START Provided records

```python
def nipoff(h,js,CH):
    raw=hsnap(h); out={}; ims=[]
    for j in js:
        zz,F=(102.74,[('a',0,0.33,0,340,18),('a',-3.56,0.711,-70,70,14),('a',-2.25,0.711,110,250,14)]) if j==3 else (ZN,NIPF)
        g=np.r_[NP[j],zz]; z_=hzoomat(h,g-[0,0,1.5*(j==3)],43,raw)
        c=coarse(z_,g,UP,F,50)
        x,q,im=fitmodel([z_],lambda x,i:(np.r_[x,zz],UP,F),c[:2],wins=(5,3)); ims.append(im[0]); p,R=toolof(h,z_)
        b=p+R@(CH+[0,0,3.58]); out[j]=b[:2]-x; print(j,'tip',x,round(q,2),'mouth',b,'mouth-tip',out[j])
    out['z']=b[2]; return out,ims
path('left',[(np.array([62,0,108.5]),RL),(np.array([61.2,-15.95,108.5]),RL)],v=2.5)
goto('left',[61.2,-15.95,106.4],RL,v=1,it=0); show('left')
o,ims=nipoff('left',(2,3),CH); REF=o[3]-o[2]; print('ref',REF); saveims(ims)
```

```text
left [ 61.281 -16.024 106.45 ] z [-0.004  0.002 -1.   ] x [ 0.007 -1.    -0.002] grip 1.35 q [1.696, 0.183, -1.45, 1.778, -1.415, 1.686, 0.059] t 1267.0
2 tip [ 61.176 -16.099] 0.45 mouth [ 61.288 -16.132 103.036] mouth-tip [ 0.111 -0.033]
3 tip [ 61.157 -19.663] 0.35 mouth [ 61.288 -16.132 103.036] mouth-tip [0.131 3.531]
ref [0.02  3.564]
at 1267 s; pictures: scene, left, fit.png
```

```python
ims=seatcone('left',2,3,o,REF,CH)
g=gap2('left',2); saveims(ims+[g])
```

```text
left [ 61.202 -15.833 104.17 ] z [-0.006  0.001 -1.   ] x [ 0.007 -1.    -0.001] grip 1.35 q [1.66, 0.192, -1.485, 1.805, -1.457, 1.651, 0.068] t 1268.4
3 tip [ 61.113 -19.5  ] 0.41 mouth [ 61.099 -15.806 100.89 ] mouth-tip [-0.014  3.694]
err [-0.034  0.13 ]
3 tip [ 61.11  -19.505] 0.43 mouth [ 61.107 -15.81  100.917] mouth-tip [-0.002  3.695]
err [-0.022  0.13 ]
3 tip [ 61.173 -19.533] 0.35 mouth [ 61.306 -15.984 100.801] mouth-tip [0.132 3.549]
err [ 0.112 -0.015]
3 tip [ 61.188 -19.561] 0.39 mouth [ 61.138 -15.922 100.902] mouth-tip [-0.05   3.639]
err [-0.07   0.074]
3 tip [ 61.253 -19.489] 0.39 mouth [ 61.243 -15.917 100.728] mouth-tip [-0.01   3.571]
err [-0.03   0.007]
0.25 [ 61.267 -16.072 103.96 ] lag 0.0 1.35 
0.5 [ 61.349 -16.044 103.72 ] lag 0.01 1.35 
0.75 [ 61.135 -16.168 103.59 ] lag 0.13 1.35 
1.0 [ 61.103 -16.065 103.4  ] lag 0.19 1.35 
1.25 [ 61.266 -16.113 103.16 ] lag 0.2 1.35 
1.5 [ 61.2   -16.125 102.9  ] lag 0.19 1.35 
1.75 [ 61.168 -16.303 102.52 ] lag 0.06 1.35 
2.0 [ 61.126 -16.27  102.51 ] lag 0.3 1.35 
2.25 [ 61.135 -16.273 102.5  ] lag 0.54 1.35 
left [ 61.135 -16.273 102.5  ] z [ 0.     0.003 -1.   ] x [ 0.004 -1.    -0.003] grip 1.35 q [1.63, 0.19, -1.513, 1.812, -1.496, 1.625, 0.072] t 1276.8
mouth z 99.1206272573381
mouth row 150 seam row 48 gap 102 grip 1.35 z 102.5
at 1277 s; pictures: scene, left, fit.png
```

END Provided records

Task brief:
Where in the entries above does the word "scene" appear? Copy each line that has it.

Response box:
at 1267 s; pictures: scene, left, fit.png
at 1277 s; pictures: scene, left, fit.png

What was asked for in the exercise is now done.